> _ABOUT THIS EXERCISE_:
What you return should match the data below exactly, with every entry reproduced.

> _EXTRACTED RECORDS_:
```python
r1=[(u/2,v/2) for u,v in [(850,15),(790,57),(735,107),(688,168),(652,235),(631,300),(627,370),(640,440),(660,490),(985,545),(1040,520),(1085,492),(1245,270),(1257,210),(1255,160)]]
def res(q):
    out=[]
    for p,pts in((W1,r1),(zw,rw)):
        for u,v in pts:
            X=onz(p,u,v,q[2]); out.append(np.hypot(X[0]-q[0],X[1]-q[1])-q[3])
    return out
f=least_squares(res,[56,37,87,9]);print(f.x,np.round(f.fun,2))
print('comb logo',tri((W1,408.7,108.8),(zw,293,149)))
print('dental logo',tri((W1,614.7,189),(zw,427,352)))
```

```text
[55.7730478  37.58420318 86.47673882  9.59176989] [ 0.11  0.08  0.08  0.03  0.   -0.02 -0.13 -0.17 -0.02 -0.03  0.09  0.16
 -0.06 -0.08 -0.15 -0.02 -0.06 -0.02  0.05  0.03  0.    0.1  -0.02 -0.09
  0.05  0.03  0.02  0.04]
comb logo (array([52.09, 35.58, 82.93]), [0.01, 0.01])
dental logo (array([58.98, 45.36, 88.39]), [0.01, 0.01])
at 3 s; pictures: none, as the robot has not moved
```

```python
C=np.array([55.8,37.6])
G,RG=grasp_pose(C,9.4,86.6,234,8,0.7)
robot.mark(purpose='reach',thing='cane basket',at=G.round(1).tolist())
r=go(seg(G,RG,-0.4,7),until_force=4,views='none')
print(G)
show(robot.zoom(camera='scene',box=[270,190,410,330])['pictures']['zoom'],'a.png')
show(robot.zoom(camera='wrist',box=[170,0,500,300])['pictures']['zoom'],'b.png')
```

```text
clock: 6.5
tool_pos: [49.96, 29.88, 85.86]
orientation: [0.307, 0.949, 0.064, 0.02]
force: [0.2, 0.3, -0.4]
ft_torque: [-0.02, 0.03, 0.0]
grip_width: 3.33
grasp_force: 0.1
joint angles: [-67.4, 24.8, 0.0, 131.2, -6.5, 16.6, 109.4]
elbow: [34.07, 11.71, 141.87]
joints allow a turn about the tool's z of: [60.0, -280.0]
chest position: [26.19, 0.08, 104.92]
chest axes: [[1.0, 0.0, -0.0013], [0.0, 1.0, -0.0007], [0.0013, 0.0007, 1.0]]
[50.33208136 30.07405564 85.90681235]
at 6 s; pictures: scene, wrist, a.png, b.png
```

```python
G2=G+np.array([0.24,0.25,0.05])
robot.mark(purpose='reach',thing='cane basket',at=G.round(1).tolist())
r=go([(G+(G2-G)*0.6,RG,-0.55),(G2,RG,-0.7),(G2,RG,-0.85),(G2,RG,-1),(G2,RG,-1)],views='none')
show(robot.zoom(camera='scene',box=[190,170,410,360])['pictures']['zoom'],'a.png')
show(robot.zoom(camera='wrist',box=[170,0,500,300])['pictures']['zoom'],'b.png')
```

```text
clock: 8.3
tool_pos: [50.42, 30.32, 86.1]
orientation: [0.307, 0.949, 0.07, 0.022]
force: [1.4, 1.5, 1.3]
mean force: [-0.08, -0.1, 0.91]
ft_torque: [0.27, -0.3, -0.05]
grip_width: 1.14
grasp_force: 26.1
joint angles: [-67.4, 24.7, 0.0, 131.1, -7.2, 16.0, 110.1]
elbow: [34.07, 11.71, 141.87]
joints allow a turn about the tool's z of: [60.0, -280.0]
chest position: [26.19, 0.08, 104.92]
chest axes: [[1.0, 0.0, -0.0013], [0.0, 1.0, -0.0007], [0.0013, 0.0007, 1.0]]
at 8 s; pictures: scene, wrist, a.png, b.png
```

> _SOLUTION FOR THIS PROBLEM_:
```python
r1=[(u/2,v/2) for u,v in [(850,15),(790,57),(735,107),(688,168),(652,235),(631,300),(627,370),(640,440),(660,490),(985,545),(1040,520),(1085,492),(1245,270),(1257,210),(1255,160)]]
def res(q):
    out=[]
    for p,pts in((W1,r1),(zw,rw)):
        for u,v in pts:
            X=onz(p,u,v,q[2]); out.append(np.hypot(X[0]-q[0],X[1]-q[1])-q[3])
    return out
f=least_squares(res,[56,37,87,9]);print(f.x,np.round(f.fun,2))
print('comb logo',tri((W1,408.7,108.8),(zw,293,149)))
print('dental logo',tri((W1,614.7,189),(zw,427,352)))
```

```text
[55.7730478  37.58420318 86.47673882  9.59176989] [ 0.11  0.08  0.08  0.03  0.   -0.02 -0.13 -0.17 -0.02 -0.03  0.09  0.16
 -0.06 -0.08 -0.15 -0.02 -0.06 -0.02  0.05  0.03  0.    0.1  -0.02 -0.09
  0.05  0.03  0.02  0.04]
comb logo (array([52.09, 35.58, 82.93]), [0.01, 0.01])
dental logo (array([58.98, 45.36, 88.39]), [0.01, 0.01])
at 3 s; pictures: none, as the robot has not moved
```

```python
C=np.array([55.8,37.6])
G,RG=grasp_pose(C,9.4,86.6,234,8,0.7)
robot.mark(purpose='reach',thing='cane basket',at=G.round(1).tolist())
r=go(seg(G,RG,-0.4,7),until_force=4,views='none')
print(G)
show(robot.zoom(camera='scene',box=[270,190,410,330])['pictures']['zoom'],'a.png')
show(robot.zoom(camera='wrist',box=[170,0,500,300])['pictures']['zoom'],'b.png')
```

```text
clock: 6.5
tool_pos: [49.96, 29.88, 85.86]
orientation: [0.307, 0.949, 0.064, 0.02]
force: [0.2, 0.3, -0.4]
ft_torque: [-0.02, 0.03, 0.0]
grip_width: 3.33
grasp_force: 0.1
joint angles: [-67.4, 24.8, 0.0, 131.2, -6.5, 16.6, 109.4]
elbow: [34.07, 11.71, 141.87]
joints allow a turn about the tool's z of: [60.0, -280.0]
chest position: [26.19, 0.08, 104.92]
chest axes: [[1.0, 0.0, -0.0013], [0.0, 1.0, -0.0007], [0.0013, 0.0007, 1.0]]
[50.33208136 30.07405564 85.90681235]
at 6 s; pictures: scene, wrist, a.png, b.png
```

```python
G2=G+np.array([0.24,0.25,0.05])
robot.mark(purpose='reach',thing='cane basket',at=G.round(1).tolist())
r=go([(G+(G2-G)*0.6,RG,-0.55),(G2,RG,-0.7),(G2,RG,-0.85),(G2,RG,-1),(G2,RG,-1)],views='none')
show(robot.zoom(camera='scene',box=[190,170,410,360])['pictures']['zoom'],'a.png')
show(robot.zoom(camera='wrist',box=[170,0,500,300])['pictures']['zoom'],'b.png')
```

```text
clock: 8.3
tool_pos: [50.42, 30.32, 86.1]
orientation: [0.307, 0.949, 0.07, 0.022]
force: [1.4, 1.5, 1.3]
mean force: [-0.08, -0.1, 0.91]
ft_torque: [0.27, -0.3, -0.05]
grip_width: 1.14
grasp_force: 26.1
joint angles: [-67.4, 24.7, 0.0, 131.1, -7.2, 16.0, 110.1]
elbow: [34.07, 11.71, 141.87]
joints allow a turn about the tool's z of: [60.0, -280.0]
chest position: [26.19, 0.08, 104.92]
chest axes: [[1.0, 0.0, -0.0013], [0.0, 1.0, -0.0007], [0.0013, 0.0007, 1.0]]
at 8 s; pictures: scene, wrist, a.png, b.png
```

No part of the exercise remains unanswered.